Утихомирился Николенька лишь к полуночи, когда пушечная стрельба сменилась ружейной, а раскаты грома укатились за Волгу к Верхнему Услону. Федор Софронович ночь напролет поглядывал на маленькое оконце и поправлял на внуке одеяло.

— Отче наш, сущий на небесах, сохрани, господи, и помилуй раба твоего божьего Николеньку,— шептал он во тьме.— А ежели что, возьми мою душу, добропорядочного христианина Забродина Федора Софроновича, на меня опрокинь гнев свой праведный, ни минуты сомнений, только Николеньку моего сохрани, ненаглядного моего Николеньку Новикова сохрани и помилуй.

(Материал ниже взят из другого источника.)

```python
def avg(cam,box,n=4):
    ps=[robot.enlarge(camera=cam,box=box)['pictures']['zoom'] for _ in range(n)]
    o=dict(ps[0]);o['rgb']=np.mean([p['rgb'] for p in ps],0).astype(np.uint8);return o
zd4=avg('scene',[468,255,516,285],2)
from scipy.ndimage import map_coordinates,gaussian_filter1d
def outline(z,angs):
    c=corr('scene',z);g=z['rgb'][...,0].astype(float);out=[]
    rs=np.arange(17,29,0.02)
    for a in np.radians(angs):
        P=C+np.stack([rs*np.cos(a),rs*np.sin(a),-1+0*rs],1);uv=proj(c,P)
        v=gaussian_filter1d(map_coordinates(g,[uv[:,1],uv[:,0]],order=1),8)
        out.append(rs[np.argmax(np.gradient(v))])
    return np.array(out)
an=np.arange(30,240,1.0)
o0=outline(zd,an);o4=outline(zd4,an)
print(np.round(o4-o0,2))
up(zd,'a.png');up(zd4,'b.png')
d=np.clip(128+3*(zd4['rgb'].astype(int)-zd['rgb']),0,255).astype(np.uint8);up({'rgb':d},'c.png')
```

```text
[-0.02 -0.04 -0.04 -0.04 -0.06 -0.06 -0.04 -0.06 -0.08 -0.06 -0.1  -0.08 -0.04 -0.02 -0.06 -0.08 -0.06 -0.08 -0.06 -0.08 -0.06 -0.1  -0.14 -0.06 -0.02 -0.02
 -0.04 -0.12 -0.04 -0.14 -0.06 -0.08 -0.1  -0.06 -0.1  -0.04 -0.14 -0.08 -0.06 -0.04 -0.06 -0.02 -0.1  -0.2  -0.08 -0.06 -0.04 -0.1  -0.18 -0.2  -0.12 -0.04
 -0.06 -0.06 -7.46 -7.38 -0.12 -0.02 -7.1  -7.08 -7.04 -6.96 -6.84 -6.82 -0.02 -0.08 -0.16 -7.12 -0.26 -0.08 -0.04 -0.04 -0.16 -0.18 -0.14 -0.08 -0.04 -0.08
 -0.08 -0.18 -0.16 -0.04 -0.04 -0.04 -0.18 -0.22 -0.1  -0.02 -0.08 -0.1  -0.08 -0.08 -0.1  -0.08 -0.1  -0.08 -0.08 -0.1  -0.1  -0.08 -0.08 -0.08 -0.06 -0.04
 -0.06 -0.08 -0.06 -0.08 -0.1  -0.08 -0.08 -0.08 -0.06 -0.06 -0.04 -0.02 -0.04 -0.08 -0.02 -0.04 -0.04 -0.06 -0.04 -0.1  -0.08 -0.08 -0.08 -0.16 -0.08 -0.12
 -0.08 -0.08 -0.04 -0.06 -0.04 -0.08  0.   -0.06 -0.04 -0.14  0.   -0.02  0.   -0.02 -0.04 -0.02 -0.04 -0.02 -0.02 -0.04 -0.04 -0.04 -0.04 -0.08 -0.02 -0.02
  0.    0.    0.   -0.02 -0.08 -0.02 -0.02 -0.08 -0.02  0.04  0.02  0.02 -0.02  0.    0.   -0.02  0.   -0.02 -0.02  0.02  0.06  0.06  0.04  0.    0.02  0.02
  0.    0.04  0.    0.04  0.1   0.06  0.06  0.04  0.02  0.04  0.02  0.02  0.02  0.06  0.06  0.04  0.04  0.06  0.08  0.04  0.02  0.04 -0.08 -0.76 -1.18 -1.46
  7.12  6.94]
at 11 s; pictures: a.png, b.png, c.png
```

Утром Федор Софронович выглянул за ворота. Город словно вымер. Ни дворников, ни мастеровых, обычно в это время спешащих с низин Засыпкина на бугор центральной части города. Лишь в конце улицы тряслась на булыжнике мостовой крытая брезентом повозка. Она остановилась около свернувшегося калачиком на обочине человека, похожего на недобравшегося до дому выпивоху. Но мужика не водка свалила. Когда возница и еще двое с повозки — солдат и офицер в черном кителе, должно быть, каппелевец,— подняли его, голова бедняжки безжизненно откинулась, кепка слетела, обнажив разбитый, а может, пробитый осколком или пулей лысый затылок. Неподалеку от него Федор Софронович разглядел еще двух поверженных «ночной грозой». Но люди с повозки ими не заинтересовались, по всей видимости, знали, кто им нужен.